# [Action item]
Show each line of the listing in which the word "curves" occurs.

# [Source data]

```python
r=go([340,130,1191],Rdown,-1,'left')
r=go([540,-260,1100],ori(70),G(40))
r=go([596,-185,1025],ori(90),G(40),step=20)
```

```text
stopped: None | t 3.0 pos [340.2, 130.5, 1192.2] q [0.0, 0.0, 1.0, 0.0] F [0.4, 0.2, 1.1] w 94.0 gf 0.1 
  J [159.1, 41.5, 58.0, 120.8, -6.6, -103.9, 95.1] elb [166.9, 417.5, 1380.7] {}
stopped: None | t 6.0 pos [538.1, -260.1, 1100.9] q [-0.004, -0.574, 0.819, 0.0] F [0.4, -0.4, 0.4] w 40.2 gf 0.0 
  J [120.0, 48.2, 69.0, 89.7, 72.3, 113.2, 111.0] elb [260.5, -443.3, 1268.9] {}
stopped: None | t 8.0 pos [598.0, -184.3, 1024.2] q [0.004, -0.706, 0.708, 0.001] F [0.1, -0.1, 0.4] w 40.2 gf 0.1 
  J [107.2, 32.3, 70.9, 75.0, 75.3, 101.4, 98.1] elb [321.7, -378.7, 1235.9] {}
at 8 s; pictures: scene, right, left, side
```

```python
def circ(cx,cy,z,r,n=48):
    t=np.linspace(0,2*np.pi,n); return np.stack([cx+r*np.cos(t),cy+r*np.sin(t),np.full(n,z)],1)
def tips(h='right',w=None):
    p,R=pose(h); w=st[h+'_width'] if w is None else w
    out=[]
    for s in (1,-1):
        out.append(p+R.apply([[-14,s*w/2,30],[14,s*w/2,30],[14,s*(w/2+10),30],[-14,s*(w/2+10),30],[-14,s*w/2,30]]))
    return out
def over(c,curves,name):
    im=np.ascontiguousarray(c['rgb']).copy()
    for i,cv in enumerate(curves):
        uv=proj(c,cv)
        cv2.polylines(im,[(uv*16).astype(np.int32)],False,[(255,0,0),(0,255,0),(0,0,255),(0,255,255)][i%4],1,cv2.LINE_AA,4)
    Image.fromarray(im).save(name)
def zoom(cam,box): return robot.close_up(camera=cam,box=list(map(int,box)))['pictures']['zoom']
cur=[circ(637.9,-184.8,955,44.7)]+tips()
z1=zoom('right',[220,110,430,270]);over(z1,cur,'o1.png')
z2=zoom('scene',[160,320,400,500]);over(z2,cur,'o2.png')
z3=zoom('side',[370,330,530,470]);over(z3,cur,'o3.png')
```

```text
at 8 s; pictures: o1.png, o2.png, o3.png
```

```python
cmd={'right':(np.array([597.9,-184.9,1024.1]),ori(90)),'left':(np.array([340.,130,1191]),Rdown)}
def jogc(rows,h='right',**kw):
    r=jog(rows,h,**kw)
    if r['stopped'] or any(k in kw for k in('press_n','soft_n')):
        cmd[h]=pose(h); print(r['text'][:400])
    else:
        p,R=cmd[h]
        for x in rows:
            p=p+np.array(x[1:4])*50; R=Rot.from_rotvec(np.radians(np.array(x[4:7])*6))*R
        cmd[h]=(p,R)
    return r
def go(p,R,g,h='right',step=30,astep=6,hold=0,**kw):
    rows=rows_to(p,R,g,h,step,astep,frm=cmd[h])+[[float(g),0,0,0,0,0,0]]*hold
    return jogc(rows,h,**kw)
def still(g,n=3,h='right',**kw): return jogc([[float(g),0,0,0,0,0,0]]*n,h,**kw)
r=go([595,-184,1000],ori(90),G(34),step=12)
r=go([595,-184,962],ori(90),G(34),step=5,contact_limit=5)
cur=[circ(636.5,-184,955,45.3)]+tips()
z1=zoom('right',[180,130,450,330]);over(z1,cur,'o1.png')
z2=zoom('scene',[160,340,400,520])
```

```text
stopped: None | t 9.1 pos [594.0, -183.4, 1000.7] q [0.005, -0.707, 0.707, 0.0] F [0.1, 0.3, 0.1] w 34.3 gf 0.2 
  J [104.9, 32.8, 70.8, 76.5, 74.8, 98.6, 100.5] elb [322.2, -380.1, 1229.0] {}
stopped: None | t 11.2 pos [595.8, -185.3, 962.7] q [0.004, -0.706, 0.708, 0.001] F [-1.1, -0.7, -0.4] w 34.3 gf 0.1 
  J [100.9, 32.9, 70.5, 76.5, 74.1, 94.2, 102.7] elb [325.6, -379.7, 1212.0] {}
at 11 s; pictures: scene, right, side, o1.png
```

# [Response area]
def over(c,curves,name):
    for i,cv in enumerate(curves):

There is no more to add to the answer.